Samuel Huot, un arboriculteur âgé de 21 ans, a plaidé coupable à l’accusation d’avoir fomenté la haine à l’égard des musulmans.

Le racisme comme facteur aggravant

Être raciste n’est pas un crime. Mais ceux qui le sont devraient être punis plus sévèrement, plaide le ministère public, en réclamant 90 jours de prison pour Samuel Huot, jeune «troll» de l’Internet qui a publié des propos haineux contre les musulmans, moins de 12 heures après la tuerie à la Grande Mosquée.

Dans la nuit du 29 au 30 janvier, Huot rentrait d’une soirée «rave». Selon ses dires, il était «complètement arraché» après avoir consommé des drogues chimiques.

Il ouvre son ordinateur et voit le statut Facebook d’une amie, catastrophée par la tuerie qui vient de se produire au Centre culturel islamique de Québec.

Huot se met à écrire des commentaires qu’il qualifie encore aujourd’hui d’humour noir. «Qui crève toute tes caliss de voilé», «Homme, femme et enfants! Criss moi sa au vidange» et autres déclarations violentes.

Samuel Huot, un arboriculteur âgé de 21 ans, a plaidé coupable à l’accusation d’avoir fomenté la haine à l’égard des musulmans.

Lors des représentations sur la peine vendredi, le jeune homme a dit ne pas être fier de ses propos. Il a insisté sur le fait qu’en raison d’une humeur dépressive et surtout de la consommation de stupéfiants, il n’était pas lui-même au moment où il écrivait. «J’étais arraché sur un moyen temps!» a indiqué le mince jeune homme, qui affirme avoir cessé de consommer de la drogue dure.

Questionné par le procureur de la Couronne Me Jean-Simon Larouche, Samuel Huot a admis être «un petit peu raciste» et plutôt anti-immigration. «Je ne suis pas pour qu’on en accueille autant chez nous», a affirmé l’accusé.

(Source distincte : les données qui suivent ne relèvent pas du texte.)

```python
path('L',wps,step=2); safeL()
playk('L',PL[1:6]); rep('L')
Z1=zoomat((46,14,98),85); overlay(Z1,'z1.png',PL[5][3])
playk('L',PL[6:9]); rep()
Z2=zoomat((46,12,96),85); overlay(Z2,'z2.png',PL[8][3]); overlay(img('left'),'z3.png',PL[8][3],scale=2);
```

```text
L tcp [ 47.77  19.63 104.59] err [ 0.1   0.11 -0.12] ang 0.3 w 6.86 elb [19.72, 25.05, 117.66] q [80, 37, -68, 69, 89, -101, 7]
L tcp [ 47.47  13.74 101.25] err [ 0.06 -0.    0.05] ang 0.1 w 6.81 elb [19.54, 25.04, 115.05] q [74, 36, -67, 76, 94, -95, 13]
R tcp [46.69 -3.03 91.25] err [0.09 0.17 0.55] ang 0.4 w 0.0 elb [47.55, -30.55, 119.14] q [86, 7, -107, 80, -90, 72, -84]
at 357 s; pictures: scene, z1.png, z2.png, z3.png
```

Impulsif, le jeune homme rougit de colère lorsque le procureur lui demande s’il sait ce qu’est l’empathie. Samuel Huot donne la défintion du mot et affirme être quelqu’un de plutôt empathique.

Le Code criminel qualifie de «facteur aggravant» le fait qu’une infraction soit «motivée par des préjugés ou de la haine fondés sur des facteurs tels que la race, l’origine nationale ou ethnique, la langue, la couleur, la religion».

Me Jean-Simon Larouche ne s’est pas privé d’invoquer cette disposition devant le juge Mario Tremblay de la Cour du Québec. «Le fait que les commentaires sont contemporains à la tuerie démontre une insensibilité de M. Huot», évalue Me Larouche.

En 2017, il y a eu deux fois plus de plaintes pour des crimes haineux envers les musulmans dans le district judiciaire de Québec, a invoqué la Couronne. «Les commentaires haineux doivent céder le pas à la tolérance dans le contexte social dans lequel on est, a soumis Me Larouche, Et ça passe aussi par les tribunaux.»

Demande d'absolution

L’avocat de Samuel Huot, Me Mathieu Giroux, réclame pour son client une absolution conditionnelle à un don de 500 $. «On a ici un jeune homme de 19-20 ans [au moment de l’infraction] qui a fait une erreur, plaide Me Giroux. Peut-être qu’il devrait revoir sa conscience sociale, mais être raciste n’est pas un crime.»

Les agents de probation qui ont rencontré Samuel Huot n’ont relevé aucun indice probant de violence ou de haine et qualifient le risque de récidive de faible.

Samuel Huot connaîtra sa peine le 6 juillet.